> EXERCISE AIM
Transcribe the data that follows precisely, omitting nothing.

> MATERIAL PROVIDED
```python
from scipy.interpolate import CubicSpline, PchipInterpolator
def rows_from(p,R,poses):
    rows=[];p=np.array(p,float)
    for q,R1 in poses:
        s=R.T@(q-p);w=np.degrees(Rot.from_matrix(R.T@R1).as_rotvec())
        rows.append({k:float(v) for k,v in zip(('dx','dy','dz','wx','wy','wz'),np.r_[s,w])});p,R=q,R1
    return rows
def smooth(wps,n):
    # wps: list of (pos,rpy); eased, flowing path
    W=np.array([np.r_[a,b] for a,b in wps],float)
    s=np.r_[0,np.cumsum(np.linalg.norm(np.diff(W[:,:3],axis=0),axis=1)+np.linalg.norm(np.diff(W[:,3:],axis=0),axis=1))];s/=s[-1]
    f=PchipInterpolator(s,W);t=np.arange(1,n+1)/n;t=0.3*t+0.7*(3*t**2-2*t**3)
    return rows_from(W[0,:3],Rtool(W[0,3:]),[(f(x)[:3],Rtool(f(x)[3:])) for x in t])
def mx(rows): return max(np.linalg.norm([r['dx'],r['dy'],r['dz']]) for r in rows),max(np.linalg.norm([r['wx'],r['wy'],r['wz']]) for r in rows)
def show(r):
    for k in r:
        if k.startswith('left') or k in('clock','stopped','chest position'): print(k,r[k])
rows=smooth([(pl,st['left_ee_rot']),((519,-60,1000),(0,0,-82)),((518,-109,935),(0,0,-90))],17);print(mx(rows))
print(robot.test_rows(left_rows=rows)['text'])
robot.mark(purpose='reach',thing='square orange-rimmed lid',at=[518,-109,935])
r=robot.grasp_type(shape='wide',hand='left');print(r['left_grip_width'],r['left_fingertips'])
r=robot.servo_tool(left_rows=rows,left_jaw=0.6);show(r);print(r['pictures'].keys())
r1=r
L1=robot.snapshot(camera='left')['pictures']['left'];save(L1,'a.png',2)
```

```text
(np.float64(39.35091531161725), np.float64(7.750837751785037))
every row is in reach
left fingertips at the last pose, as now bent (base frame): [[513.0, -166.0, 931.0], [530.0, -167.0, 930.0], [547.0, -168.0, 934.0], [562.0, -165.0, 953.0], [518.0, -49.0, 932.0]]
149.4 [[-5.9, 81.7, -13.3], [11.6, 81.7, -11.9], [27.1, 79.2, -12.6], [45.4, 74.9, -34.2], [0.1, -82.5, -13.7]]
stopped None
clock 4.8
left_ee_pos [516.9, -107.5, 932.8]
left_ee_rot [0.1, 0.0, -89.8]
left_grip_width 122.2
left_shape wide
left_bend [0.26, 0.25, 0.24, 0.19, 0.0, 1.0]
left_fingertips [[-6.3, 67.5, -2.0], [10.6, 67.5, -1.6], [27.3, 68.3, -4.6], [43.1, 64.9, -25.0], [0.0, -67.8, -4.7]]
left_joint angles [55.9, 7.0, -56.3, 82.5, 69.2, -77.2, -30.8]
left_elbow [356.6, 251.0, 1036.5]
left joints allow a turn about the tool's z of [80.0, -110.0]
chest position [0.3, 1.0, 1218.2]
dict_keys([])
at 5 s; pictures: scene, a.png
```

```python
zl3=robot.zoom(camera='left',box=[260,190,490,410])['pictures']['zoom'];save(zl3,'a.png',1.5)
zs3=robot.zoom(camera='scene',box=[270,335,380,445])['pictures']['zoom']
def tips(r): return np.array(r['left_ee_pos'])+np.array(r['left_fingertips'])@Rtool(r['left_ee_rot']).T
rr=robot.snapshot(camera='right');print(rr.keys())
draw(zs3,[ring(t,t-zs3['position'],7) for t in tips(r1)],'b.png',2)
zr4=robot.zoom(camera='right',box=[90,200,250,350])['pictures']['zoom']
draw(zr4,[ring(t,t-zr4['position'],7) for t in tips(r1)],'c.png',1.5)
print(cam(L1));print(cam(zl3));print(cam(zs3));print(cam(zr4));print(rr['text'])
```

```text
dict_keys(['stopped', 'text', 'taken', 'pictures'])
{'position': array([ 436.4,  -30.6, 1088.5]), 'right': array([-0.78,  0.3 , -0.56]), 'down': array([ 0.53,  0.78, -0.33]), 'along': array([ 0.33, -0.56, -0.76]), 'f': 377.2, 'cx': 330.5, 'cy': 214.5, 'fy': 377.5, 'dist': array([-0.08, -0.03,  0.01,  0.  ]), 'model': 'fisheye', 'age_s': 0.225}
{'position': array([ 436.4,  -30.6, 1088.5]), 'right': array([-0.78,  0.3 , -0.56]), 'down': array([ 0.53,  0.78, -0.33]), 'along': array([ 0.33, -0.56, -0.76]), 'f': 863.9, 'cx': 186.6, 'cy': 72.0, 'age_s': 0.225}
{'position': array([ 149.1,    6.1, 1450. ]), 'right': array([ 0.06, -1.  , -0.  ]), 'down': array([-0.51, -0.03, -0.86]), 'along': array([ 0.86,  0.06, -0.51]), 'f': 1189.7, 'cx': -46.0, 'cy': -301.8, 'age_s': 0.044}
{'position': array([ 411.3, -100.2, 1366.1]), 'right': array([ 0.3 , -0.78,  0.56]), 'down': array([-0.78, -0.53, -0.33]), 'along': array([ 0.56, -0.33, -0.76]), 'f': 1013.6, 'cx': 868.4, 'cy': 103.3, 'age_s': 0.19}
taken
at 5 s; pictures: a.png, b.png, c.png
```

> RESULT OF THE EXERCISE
```python
from scipy.interpolate import CubicSpline, PchipInterpolator
def rows_from(p,R,poses):
    rows=[];p=np.array(p,float)
    for q,R1 in poses:
        s=R.T@(q-p);w=np.degrees(Rot.from_matrix(R.T@R1).as_rotvec())
        rows.append({k:float(v) for k,v in zip(('dx','dy','dz','wx','wy','wz'),np.r_[s,w])});p,R=q,R1
    return rows
def smooth(wps,n):
    # wps: list of (pos,rpy); eased, flowing path
    W=np.array([np.r_[a,b] for a,b in wps],float)
    s=np.r_[0,np.cumsum(np.linalg.norm(np.diff(W[:,:3],axis=0),axis=1)+np.linalg.norm(np.diff(W[:,3:],axis=0),axis=1))];s/=s[-1]
    f=PchipInterpolator(s,W);t=np.arange(1,n+1)/n;t=0.3*t+0.7*(3*t**2-2*t**3)
    return rows_from(W[0,:3],Rtool(W[0,3:]),[(f(x)[:3],Rtool(f(x)[3:])) for x in t])
def mx(rows): return max(np.linalg.norm([r['dx'],r['dy'],r['dz']]) for r in rows),max(np.linalg.norm([r['wx'],r['wy'],r['wz']]) for r in rows)
def show(r):
    for k in r:
        if k.startswith('left') or k in('clock','stopped','chest position'): print(k,r[k])
rows=smooth([(pl,st['left_ee_rot']),((519,-60,1000),(0,0,-82)),((518,-109,935),(0,0,-90))],17);print(mx(rows))
print(robot.test_rows(left_rows=rows)['text'])
robot.mark(purpose='reach',thing='square orange-rimmed lid',at=[518,-109,935])
r=robot.grasp_type(shape='wide',hand='left');print(r['left_grip_width'],r['left_fingertips'])
r=robot.servo_tool(left_rows=rows,left_jaw=0.6);show(r);print(r['pictures'].keys())
r1=r
L1=robot.snapshot(camera='left')['pictures']['left'];save(L1,'a.png',2)
```

```text
(np.float64(39.35091531161725), np.float64(7.750837751785037))
every row is in reach
left fingertips at the last pose, as now bent (base frame): [[513.0, -166.0, 931.0], [530.0, -167.0, 930.0], [547.0, -168.0, 934.0], [562.0, -165.0, 953.0], [518.0, -49.0, 932.0]]
149.4 [[-5.9, 81.7, -13.3], [11.6, 81.7, -11.9], [27.1, 79.2, -12.6], [45.4, 74.9, -34.2], [0.1, -82.5, -13.7]]
stopped None
clock 4.8
left_ee_pos [516.9, -107.5, 932.8]
left_ee_rot [0.1, 0.0, -89.8]
left_grip_width 122.2
left_shape wide
left_bend [0.26, 0.25, 0.24, 0.19, 0.0, 1.0]
left_fingertips [[-6.3, 67.5, -2.0], [10.6, 67.5, -1.6], [27.3, 68.3, -4.6], [43.1, 64.9, -25.0], [0.0, -67.8, -4.7]]
left_joint angles [55.9, 7.0, -56.3, 82.5, 69.2, -77.2, -30.8]
left_elbow [356.6, 251.0, 1036.5]
left joints allow a turn about the tool's z of [80.0, -110.0]
chest position [0.3, 1.0, 1218.2]
dict_keys([])
at 5 s; pictures: scene, a.png
```

```python
zl3=robot.zoom(camera='left',box=[260,190,490,410])['pictures']['zoom'];save(zl3,'a.png',1.5)
zs3=robot.zoom(camera='scene',box=[270,335,380,445])['pictures']['zoom']
def tips(r): return np.array(r['left_ee_pos'])+np.array(r['left_fingertips'])@Rtool(r['left_ee_rot']).T
rr=robot.snapshot(camera='right');print(rr.keys())
draw(zs3,[ring(t,t-zs3['position'],7) for t in tips(r1)],'b.png',2)
zr4=robot.zoom(camera='right',box=[90,200,250,350])['pictures']['zoom']
draw(zr4,[ring(t,t-zr4['position'],7) for t in tips(r1)],'c.png',1.5)
print(cam(L1));print(cam(zl3));print(cam(zs3));print(cam(zr4));print(rr['text'])
```

```text
dict_keys(['stopped', 'text', 'taken', 'pictures'])
{'position': array([ 436.4,  -30.6, 1088.5]), 'right': array([-0.78,  0.3 , -0.56]), 'down': array([ 0.53,  0.78, -0.33]), 'along': array([ 0.33, -0.56, -0.76]), 'f': 377.2, 'cx': 330.5, 'cy': 214.5, 'fy': 377.5, 'dist': array([-0.08, -0.03,  0.01,  0.  ]), 'model': 'fisheye', 'age_s': 0.225}
{'position': array([ 436.4,  -30.6, 1088.5]), 'right': array([-0.78,  0.3 , -0.56]), 'down': array([ 0.53,  0.78, -0.33]), 'along': array([ 0.33, -0.56, -0.76]), 'f': 863.9, 'cx': 186.6, 'cy': 72.0, 'age_s': 0.225}
{'position': array([ 149.1,    6.1, 1450. ]), 'right': array([ 0.06, -1.  , -0.  ]), 'down': array([-0.51, -0.03, -0.86]), 'along': array([ 0.86,  0.06, -0.51]), 'f': 1189.7, 'cx': -46.0, 'cy': -301.8, 'age_s': 0.044}
{'position': array([ 411.3, -100.2, 1366.1]), 'right': array([ 0.3 , -0.78,  0.56]), 'down': array([-0.78, -0.53, -0.33]), 'along': array([ 0.56, -0.33, -0.76]), 'f': 1013.6, 'cx': 868.4, 'cy': 103.3, 'age_s': 0.19}
taken
at 5 s; pictures: a.png, b.png, c.png
```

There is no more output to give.